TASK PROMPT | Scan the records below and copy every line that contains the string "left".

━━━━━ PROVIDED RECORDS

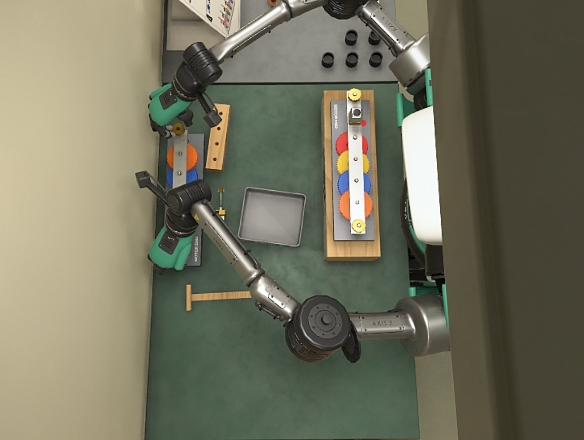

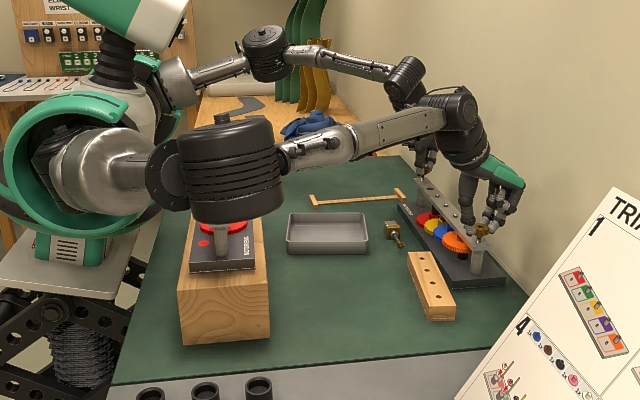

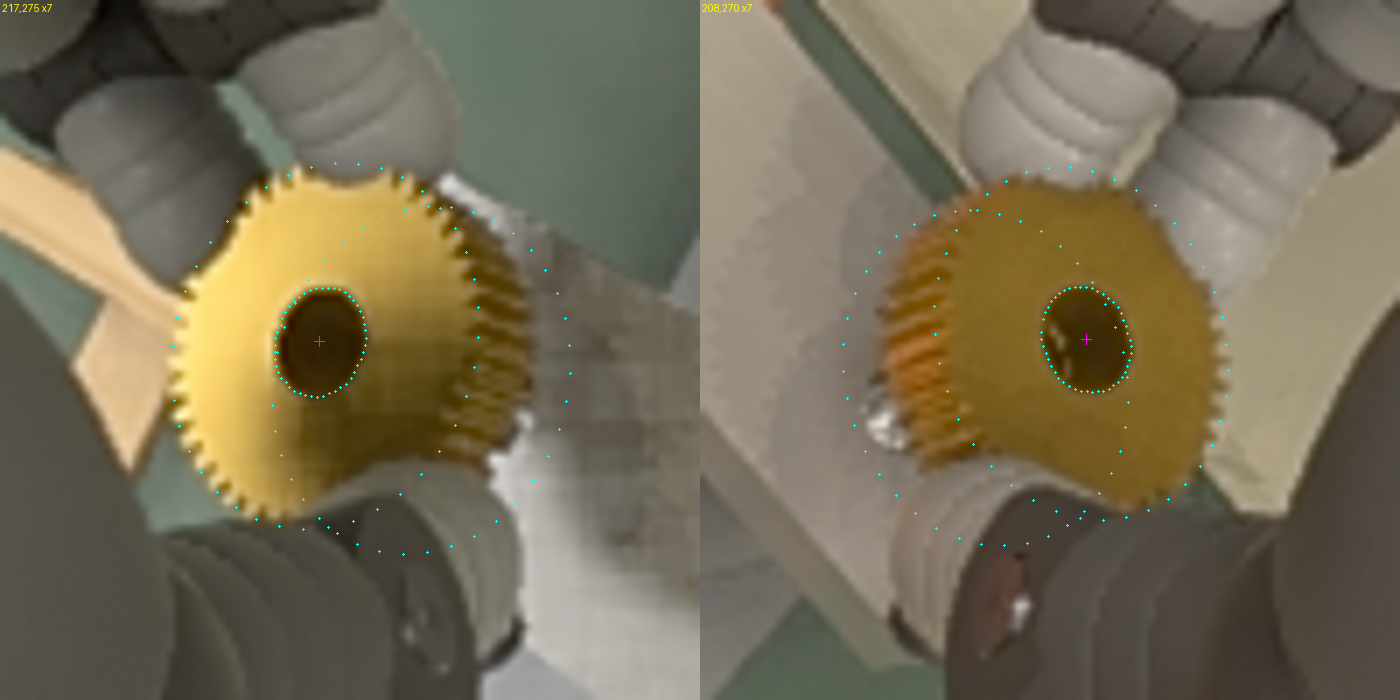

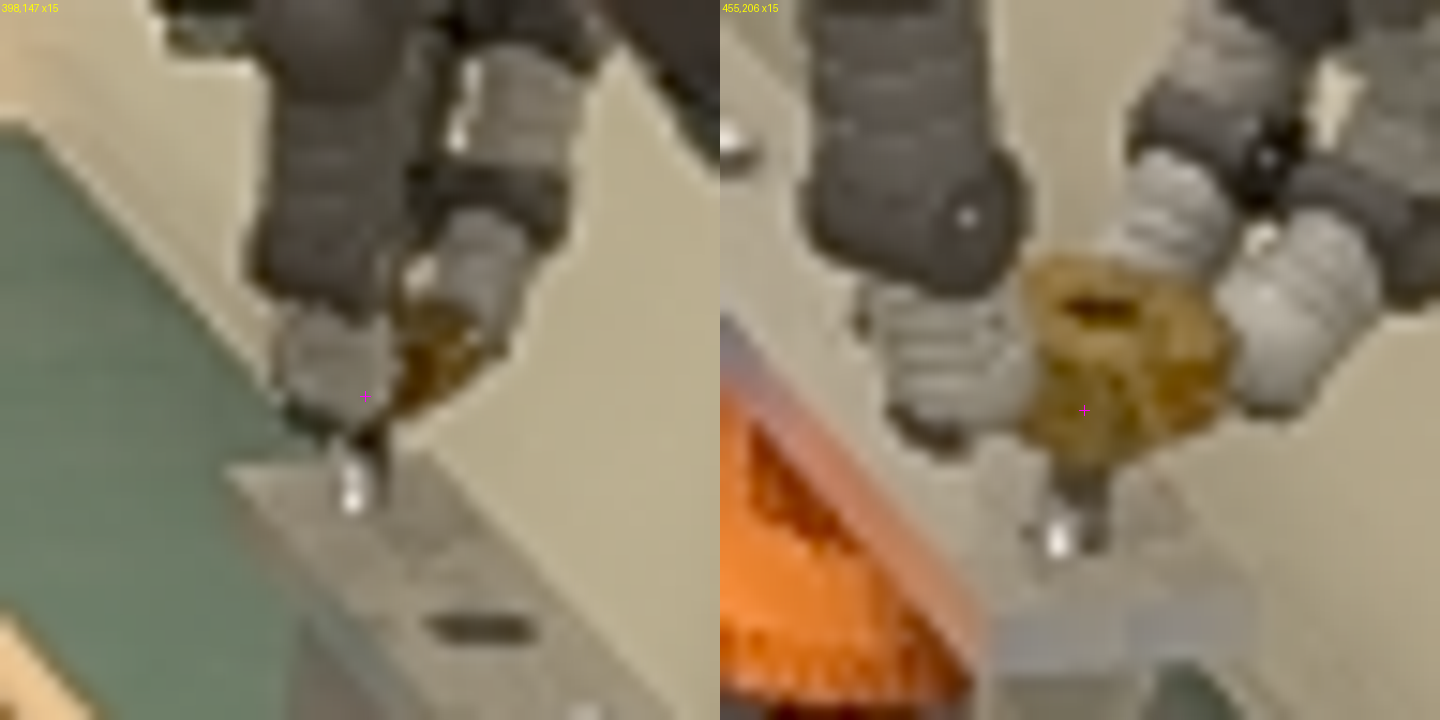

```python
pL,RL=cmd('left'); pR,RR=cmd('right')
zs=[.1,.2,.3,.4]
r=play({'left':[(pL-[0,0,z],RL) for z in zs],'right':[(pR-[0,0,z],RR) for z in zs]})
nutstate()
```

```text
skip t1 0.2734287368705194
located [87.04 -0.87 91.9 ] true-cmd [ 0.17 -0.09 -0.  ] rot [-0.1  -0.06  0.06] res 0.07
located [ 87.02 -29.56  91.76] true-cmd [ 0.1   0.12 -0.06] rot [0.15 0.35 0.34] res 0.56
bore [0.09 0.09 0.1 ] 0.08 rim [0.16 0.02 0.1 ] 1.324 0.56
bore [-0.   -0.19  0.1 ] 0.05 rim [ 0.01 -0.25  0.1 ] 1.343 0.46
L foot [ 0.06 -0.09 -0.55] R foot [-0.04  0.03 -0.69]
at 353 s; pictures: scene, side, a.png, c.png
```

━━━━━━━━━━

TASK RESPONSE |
pL,RL=cmd('left'); pR,RR=cmd('right')
r=play({'left':[(pL-[0,0,z],RL) for z in zs],'right':[(pR-[0,0,z],RR) for z in zs]})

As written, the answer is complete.